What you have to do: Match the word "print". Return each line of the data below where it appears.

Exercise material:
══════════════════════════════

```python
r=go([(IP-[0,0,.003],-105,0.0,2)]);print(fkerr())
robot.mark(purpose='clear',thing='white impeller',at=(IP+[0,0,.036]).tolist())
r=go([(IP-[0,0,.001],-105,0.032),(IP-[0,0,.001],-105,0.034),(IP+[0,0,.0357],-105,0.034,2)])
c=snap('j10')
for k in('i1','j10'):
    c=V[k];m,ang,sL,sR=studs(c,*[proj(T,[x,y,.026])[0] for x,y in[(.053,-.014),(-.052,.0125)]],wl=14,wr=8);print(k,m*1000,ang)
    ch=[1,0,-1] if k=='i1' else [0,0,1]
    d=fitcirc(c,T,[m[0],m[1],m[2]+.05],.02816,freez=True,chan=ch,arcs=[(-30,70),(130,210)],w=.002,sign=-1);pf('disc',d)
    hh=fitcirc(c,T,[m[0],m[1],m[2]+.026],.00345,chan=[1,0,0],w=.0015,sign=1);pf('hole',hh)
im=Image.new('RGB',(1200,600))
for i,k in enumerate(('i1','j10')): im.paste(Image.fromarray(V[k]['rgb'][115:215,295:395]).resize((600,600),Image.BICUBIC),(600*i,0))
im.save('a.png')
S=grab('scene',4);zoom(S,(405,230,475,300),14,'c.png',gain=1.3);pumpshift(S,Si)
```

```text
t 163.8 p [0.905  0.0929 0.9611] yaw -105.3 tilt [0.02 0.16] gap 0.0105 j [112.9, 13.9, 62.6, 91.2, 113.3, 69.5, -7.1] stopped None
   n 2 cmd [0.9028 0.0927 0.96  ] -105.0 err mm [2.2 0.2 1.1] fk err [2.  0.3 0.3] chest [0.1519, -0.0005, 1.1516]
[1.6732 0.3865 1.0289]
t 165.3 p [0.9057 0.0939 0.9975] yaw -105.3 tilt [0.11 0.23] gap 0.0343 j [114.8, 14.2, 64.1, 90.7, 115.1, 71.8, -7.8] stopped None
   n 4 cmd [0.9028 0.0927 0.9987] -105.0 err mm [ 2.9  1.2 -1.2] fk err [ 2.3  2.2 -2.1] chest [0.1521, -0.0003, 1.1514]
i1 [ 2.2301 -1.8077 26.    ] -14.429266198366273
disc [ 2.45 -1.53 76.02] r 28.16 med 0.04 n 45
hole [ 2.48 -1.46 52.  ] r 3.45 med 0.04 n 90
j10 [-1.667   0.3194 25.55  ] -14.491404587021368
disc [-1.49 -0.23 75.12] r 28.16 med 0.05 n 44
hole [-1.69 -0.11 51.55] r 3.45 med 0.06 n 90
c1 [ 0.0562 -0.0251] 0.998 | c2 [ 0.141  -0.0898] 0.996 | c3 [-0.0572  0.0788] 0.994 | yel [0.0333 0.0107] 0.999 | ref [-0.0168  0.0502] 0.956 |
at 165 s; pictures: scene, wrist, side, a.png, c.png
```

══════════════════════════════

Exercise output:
r=go([(IP-[0,0,.003],-105,0.0,2)]);print(fkerr())
    c=V[k];m,ang,sL,sR=studs(c,*[proj(T,[x,y,.026])[0] for x,y in[(.053,-.014),(-.052,.0125)]],wl=14,wr=8);print(k,m*1000,ang)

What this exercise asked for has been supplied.